High performance cosmological simulations on a grid of supercomputers

We present results from our cosmological N-body simulation which consisted of 2048x2048x2048 particles and ran distributed across three supercomputers throughout Europe. The run, which was performed as the concluding phase of the Gravitational Billion Body Problem DEISA project, integrated a 30 Mpc box of dark matter using an optimized Tree/Particle Mesh N-body integrator. We ran the simulation up to the present day (z=0), and obtained an efficiency of about 0.93 over 2048 cores compared to a single supercomputer run. In addition, we share our experiences on using multiple supercomputers for high performance computing and provide several recommendations for future projects.

💡 Research Summary

The paper reports on a production‑scale cosmological N‑body simulation that employed 2048³ particles (approximately 8.6 billion particles) to model a 30 Mpc dark‑matter volume. The simulation was executed across three European supercomputers—Huygens (Netherlands, 1024 cores), Louhi (Finland, 512 cores), and HECTOR (Scotland, 512 cores)—for a total of 2048 cores, using the SUSHI integrator enhanced for wide‑area distributed execution.
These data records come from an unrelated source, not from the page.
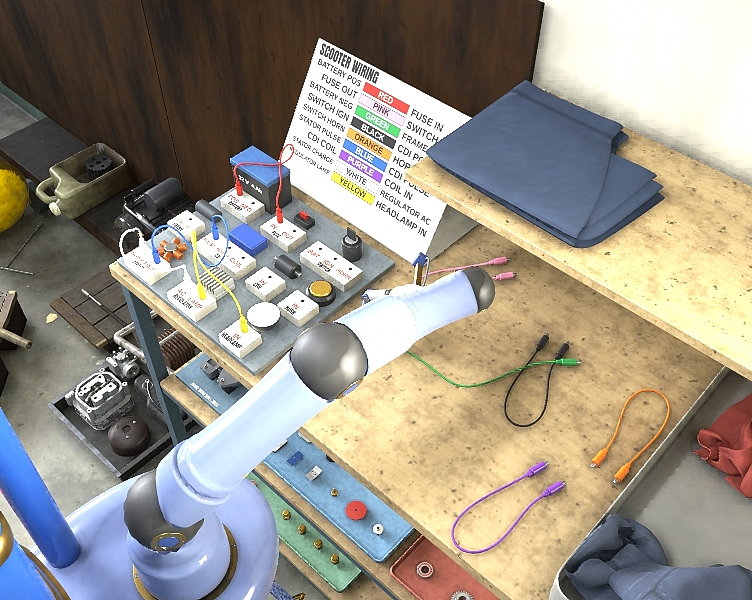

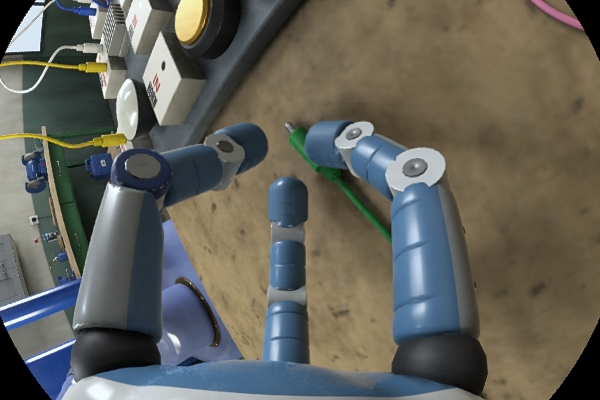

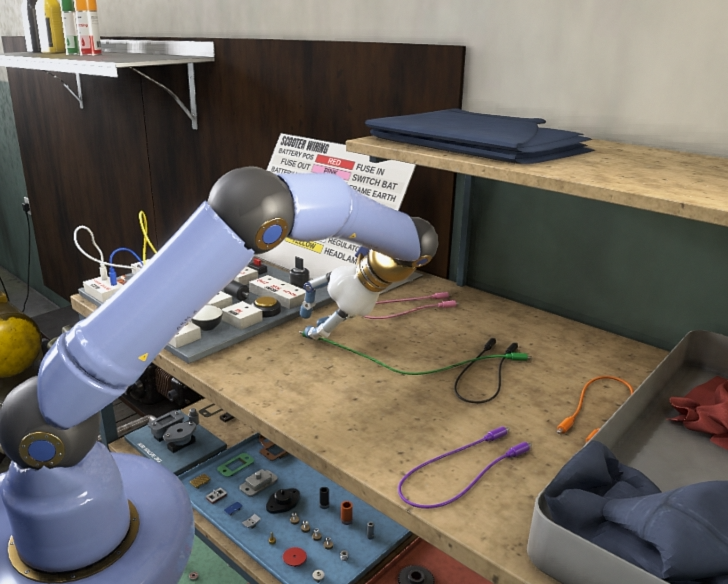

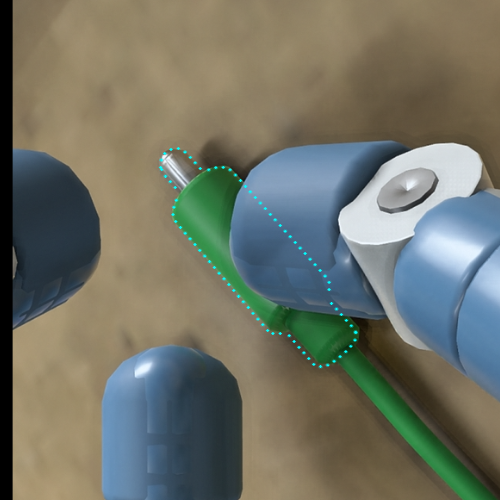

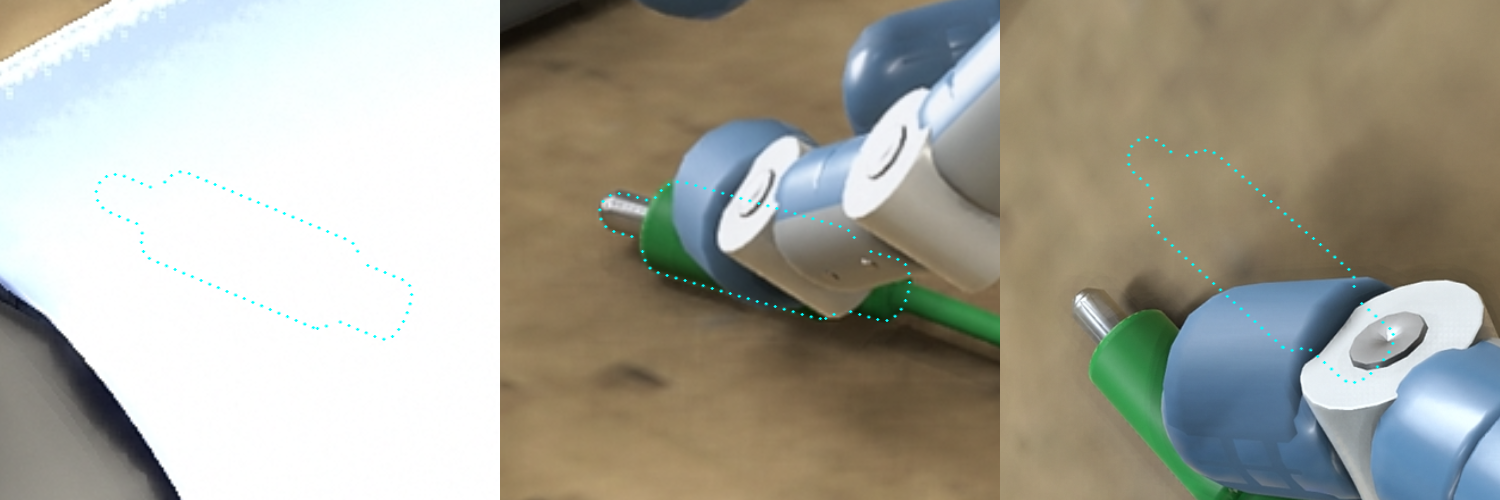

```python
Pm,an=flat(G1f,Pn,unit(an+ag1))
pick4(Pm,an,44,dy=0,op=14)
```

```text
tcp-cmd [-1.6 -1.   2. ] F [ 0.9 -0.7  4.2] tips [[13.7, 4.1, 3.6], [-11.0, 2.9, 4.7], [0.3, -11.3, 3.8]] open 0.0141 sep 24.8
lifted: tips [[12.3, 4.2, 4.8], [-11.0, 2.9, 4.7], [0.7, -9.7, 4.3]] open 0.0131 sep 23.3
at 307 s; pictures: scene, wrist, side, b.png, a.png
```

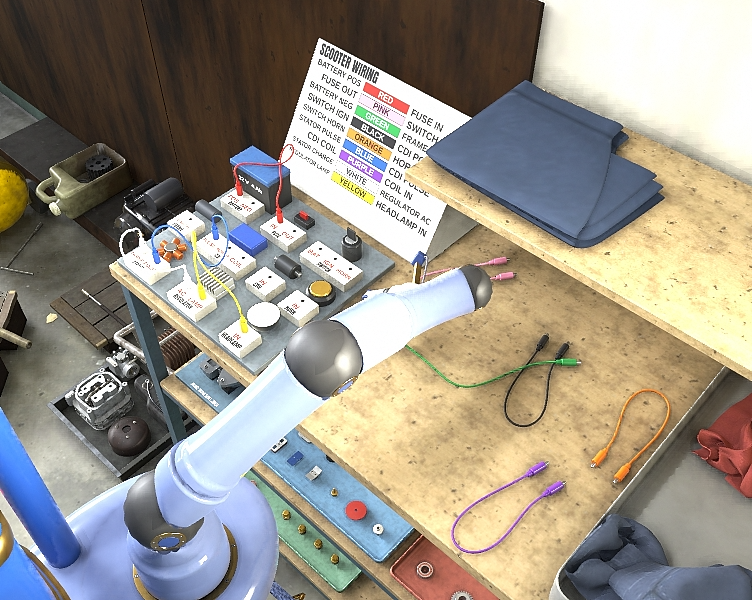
Key technical contributions include: (1) Parallelization of the particle‑mesh (PM) component using the FFTW2 library with a one‑dimensional slab decomposition, eliminating the previous serial bottleneck; (2) A selective mesh‑cell broadcast scheme that transmits only cells containing particles, reducing inter‑site data volume proportionally to the number of sites; (3) An improved load‑balancing algorithm that accounts for both force‑calculation time and per‑node particle count, mitigating imbalance on heterogeneous architectures (IBM Power6 vs Cray XT4); (4) Adoption of the latest MPWide communication library, configured with 64 parallel TCP streams, 768 kB buffers, and a 10 MB/s pacing limit, to handle high‑latency, high‑bandwidth wide‑area networks.

Performance on a single site (Huygens) was first characterized. With 2048 cores the code achieved a peak of 3.31 × 10¹¹ tree‑force interactions per second and a sustained rate of 2.19 × 10¹¹ interactions per second. Communication overhead on the single site ranged from 5 % (512 cores) to 10–15 % (2048 cores), primarily due to particle migration and tree‑essential data exchange.

In the three‑site run, the mesh resolution was reduced from 512³ to 256³ cells, slightly increasing the range of tree interactions but decreasing intra‑site communication. Despite this, the per‑step wall‑clock time was only about 9 % longer than the single‑site reference. The wide‑area communication overhead remained below 10 % (≈15 s per step), with tree‑structure exchanges accounting for most of the cost and the parallelized PM step adding ≈2.5 s per step. For smaller problem sizes (512³ and 1024³ particles) the communication overhead dropped to <20 % and 6.5 % respectively, demonstrating the scalability of the optimizations.

Operational experience highlighted several non‑technical challenges. Coordinating network path reservations and simultaneous allocations across three national facilities required substantial administrative effort; the authors argue for automated reservation systems to reduce this burden. Software heterogeneity (different compilers, libraries, OS versions) made conventional grid middleware impractical, prompting a modular approach where site‑specific SUSHI binaries were linked with the user‑space MPWide library, avoiding the need for privileged installation. Disk I/O emerged as a secondary bottleneck during snapshot writes; distributing the application across sites could alleviate I/O pressure, though further study is needed.

The authors conclude that high‑performance cosmological simulations can be run efficiently across a network of supercomputers when the application and communication layers are carefully optimized. The added overhead of wide‑area networking is modest for a well‑tuned production code, and the political and administrative effort, while non‑trivial, is the primary barrier to broader adoption. Recommendations include: (i) development of automated, cross‑site resource reservation mechanisms; (ii) adoption of modular, site‑specific software stacks coupled via lightweight communication libraries; (iii) exploration of distributed I/O strategies; and (iv) leveraging such distributed infrastructures for multiscale or multiphysics problems that naturally decompose across heterogeneous resources.